Амелия что-то неразборчиво произнесла, и он поднял голову, но увидел только, что решимость на ее лице уступила место растерянности. Губы ее чуть заметно шевелились, но он не слышал ни звука, если не считать ее частого и неглубокого дыхания.
Осторожность и остатки порядочности удержали его от того, чтобы потянуть ее за руку и опрокинуть на себя.
Будь прокляты осторожность и порядочность!
Тем временем Амелия снова опустилась на краешек его кровати, словно ее вдруг перестали держать ноги. Широко раскрыв глаза, она смотрела на него, пока Доусон осторожно касался кончиками пальцев ее лица. Вот брови, вот — скулы, вот нос и губы, вот подбородок… Словно слепой, он ощупью исследовал и запоминал ее черты.

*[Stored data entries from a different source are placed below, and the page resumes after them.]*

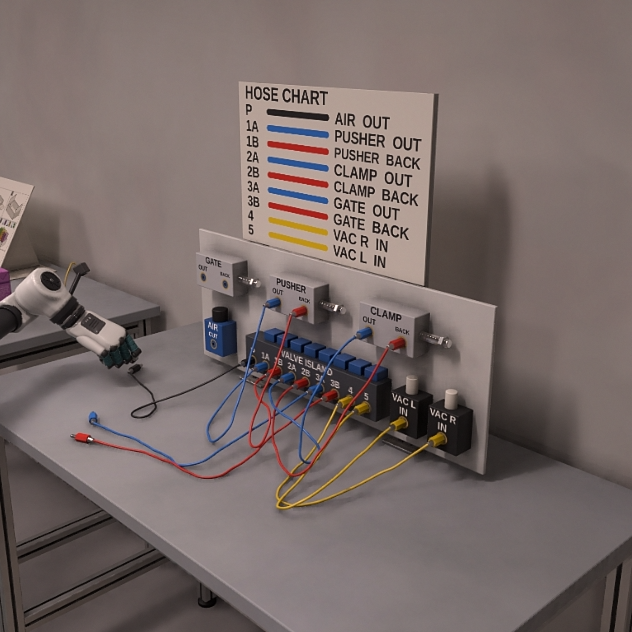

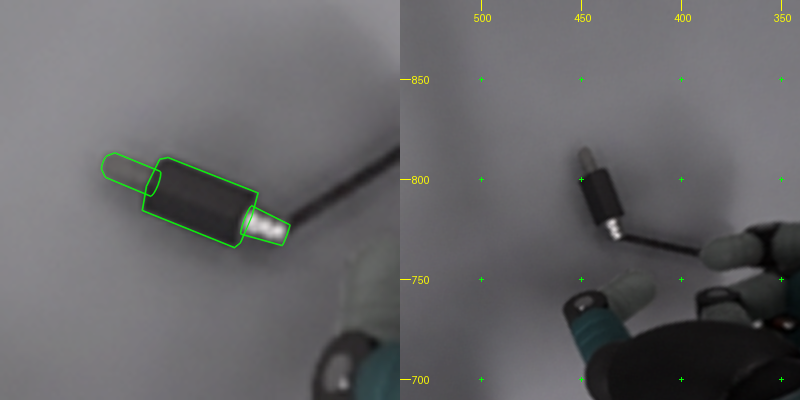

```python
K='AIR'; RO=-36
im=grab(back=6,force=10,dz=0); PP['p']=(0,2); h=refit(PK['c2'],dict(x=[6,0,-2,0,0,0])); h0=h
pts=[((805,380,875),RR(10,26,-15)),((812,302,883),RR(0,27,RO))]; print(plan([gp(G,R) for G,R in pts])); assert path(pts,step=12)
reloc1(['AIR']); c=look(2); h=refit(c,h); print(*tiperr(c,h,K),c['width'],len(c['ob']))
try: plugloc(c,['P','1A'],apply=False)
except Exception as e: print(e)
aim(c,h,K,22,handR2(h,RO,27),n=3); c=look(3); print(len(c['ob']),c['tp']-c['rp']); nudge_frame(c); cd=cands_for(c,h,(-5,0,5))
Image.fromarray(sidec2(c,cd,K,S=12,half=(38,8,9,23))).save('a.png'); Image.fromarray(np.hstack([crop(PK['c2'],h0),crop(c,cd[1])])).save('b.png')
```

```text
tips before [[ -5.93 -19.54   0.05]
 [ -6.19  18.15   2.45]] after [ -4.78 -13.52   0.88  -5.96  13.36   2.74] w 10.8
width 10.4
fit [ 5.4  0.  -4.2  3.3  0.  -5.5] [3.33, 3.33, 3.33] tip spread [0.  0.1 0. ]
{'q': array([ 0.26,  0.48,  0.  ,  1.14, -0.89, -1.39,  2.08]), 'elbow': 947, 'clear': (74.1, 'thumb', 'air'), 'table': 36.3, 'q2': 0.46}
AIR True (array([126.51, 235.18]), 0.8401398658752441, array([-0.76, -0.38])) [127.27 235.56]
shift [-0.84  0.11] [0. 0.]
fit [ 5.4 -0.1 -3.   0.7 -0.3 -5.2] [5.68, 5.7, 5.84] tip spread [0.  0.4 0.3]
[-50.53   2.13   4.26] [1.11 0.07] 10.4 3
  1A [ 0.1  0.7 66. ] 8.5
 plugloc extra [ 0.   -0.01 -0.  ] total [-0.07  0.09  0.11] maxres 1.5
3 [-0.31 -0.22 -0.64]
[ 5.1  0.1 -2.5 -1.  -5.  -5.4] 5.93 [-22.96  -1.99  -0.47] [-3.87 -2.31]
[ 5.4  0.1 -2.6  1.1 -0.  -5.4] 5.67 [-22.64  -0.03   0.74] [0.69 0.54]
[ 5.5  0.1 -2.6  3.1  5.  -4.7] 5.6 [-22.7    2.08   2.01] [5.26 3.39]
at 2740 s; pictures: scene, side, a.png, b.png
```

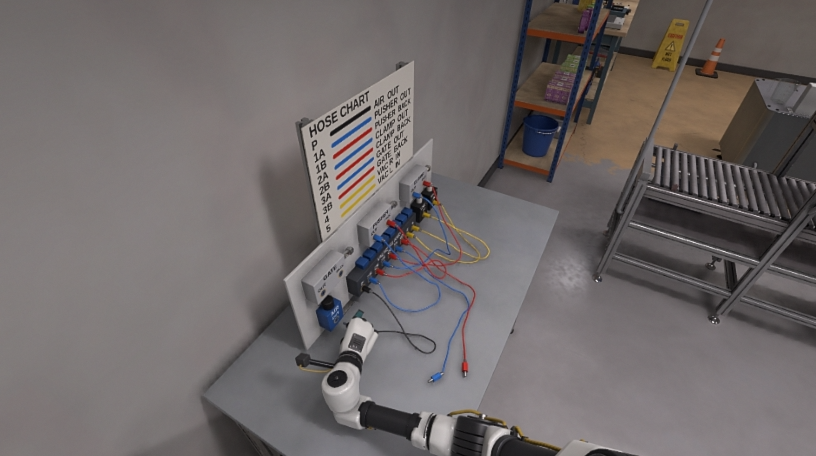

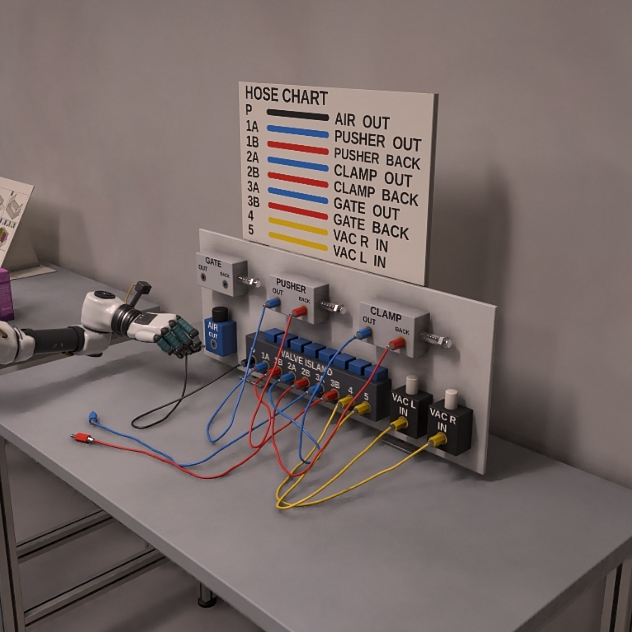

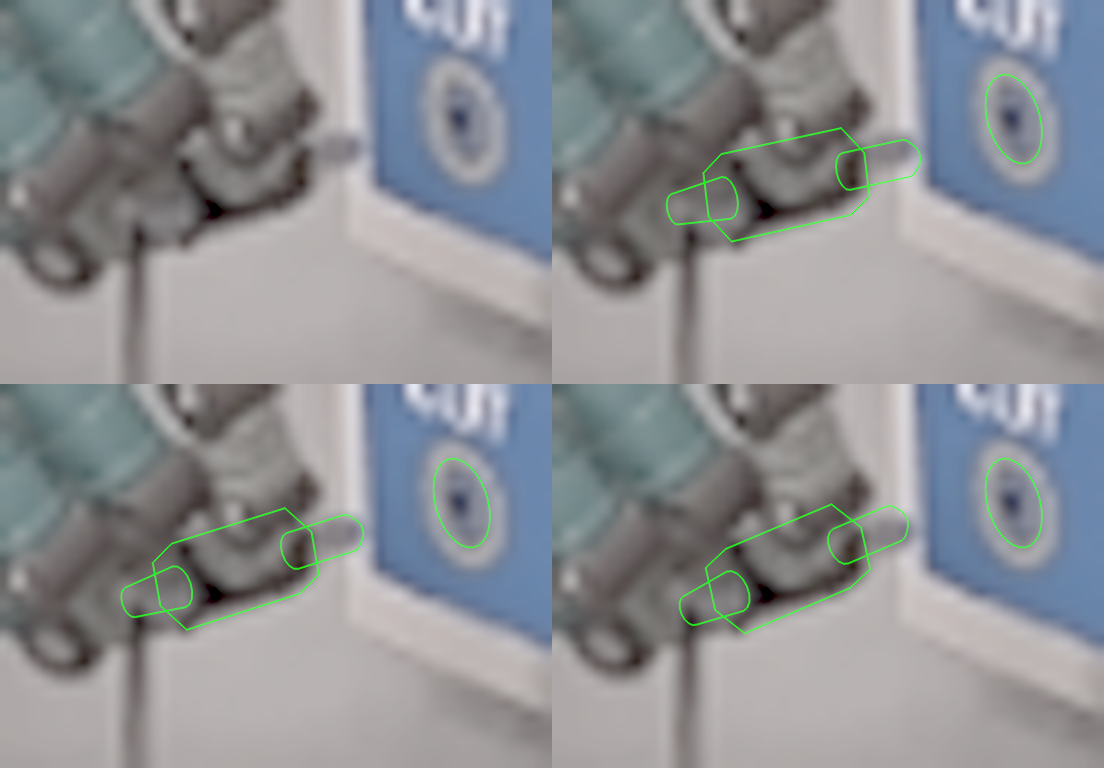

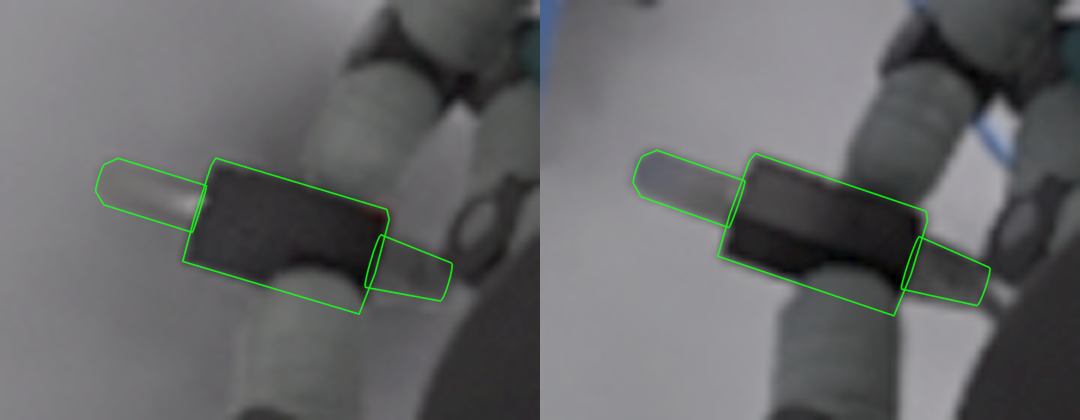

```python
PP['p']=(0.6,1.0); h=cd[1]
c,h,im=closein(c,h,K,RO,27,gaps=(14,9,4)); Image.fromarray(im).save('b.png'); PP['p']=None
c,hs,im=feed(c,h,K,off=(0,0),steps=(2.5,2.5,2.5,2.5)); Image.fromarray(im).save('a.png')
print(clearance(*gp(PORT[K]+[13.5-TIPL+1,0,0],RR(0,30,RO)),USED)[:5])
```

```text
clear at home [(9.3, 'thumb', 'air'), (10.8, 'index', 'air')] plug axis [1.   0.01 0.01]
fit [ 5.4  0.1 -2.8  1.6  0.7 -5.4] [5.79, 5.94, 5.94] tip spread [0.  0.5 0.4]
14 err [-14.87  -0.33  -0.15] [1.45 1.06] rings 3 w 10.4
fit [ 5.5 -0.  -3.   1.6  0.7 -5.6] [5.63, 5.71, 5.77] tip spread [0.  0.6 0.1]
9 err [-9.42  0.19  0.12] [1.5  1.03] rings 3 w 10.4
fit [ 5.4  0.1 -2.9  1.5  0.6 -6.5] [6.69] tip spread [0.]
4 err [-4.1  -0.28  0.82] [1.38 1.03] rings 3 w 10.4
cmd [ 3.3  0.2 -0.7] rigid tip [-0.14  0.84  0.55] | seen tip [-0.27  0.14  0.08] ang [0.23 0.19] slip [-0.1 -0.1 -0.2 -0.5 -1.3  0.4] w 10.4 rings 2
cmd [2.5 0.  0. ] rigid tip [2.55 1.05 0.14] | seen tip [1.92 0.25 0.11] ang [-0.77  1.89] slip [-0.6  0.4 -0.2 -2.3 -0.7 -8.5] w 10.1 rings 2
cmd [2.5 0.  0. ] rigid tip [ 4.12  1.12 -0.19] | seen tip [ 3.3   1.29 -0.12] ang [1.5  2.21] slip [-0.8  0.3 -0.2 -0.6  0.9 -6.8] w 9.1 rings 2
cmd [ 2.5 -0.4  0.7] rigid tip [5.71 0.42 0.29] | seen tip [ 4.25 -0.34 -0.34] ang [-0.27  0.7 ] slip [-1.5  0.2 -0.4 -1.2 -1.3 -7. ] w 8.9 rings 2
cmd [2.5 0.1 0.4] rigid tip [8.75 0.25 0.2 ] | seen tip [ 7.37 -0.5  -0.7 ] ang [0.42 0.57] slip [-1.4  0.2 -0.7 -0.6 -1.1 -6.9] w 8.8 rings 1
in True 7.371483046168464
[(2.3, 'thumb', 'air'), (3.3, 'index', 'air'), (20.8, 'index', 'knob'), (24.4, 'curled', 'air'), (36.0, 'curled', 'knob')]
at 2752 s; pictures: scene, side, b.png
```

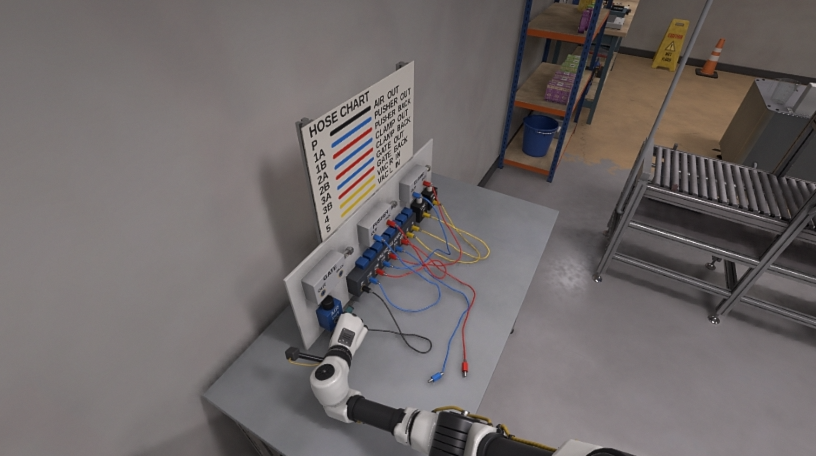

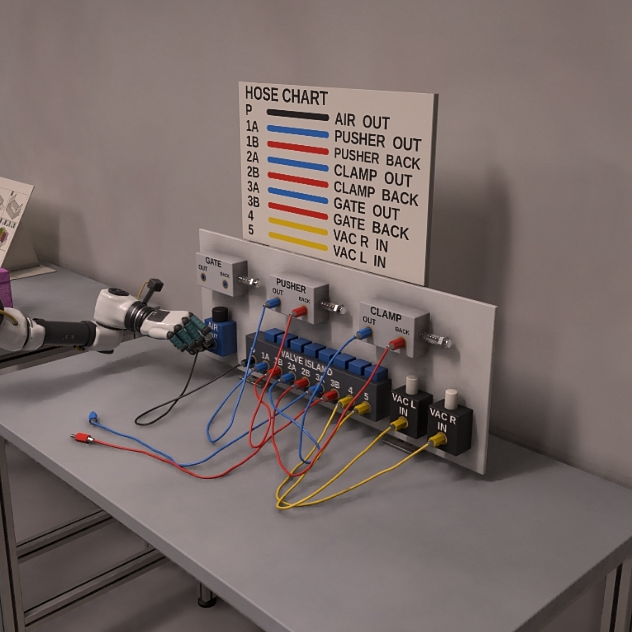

Видя, что Амелия не сопротивляется, Доусон отвел в сторону ее густые волосы и уткнулся лицом в ямку между плечом и шеей, согревая ей кожу своим дыханием и лаская вмиг пересохшими губами.
— Я никогда… никогда не причинил бы тебе вреда. Никогда! Я бы просто не смог. — И он легко поцеловал ее в шею. Потом еще раз.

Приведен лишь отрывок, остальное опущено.